Michael's secretary looked at Ben questioningly as he walked past, but said nothing. She had heard Mike's roar at the very end. The whole floor could have, if they'd been listening. Ben passed Marion in the hall on the way back to his office, but she was busy with something Calloway was showing her and Ben wasn't in the mood for the usual pleasantries. He was sick of her, and what she was letting Mike do to himself. It served her purposes to have him work like that; it was good for the business, for the empire, for the dynasty … and it made Ben Avery sick.

He left the office at six thirty that night, and when he looked up from the street, he could still see the lights burning in Mike's office. He knew they would still be lit at eleven or twelve that night. And why not? What the hell did he have to go home to? The empty apartment he had rented three months before?
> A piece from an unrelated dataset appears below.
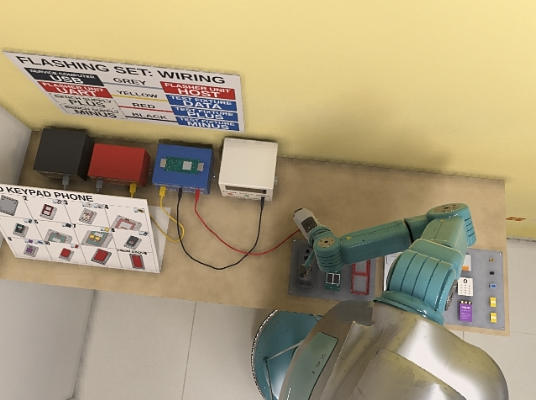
He had found an attractive little apartment on Central Park South, and something about the layout had reminded Ben of Nancy's place in Boston. He was sure Mike had noticed that, too. Maybe that was why he had taken it. But then something had happened. What little life had been left had gone out of him. He had begun this insane work thing, a marathon of madness. So he never bothered to do anything with the apartment. It just sat there, cold and empty and lonely. The only furniture he had put in it were two folding chairs, a bed, and an ugly old lamp which stayed on the floor. The whole place rang with empty echoes; it looked as though the tenant had been evicted that morning. Ben got depressed just thinking about coming home to such a place, and he could imagine what it did to Mike—if he even noticed his surroundings anymore, which Ben was beginning to doubt. He had given him three plants for the place in early July, and all of them had been dead by the end of the month. Like the ugly lamp, they just sat there, unloved and forgotten.

Ben didn't like what was happening, but there was nothing anyone could do. No one except Nancy, and she was dead. Thinking about her still gave Ben an almost physical pang, like the twinge he felt in his ankle and his hip when he got tired. But the breaks had repaired quickly; youth had served him well. He only hoped it did the same for Mike. But Mike's breaks were compound fractures of parts of him that didn't even show. Except in his eyes. Or his face at the end of a day … or the set of his mouth in an unguarded moment as he sat at his desk and looked into the distance, at the endless stretch of the view.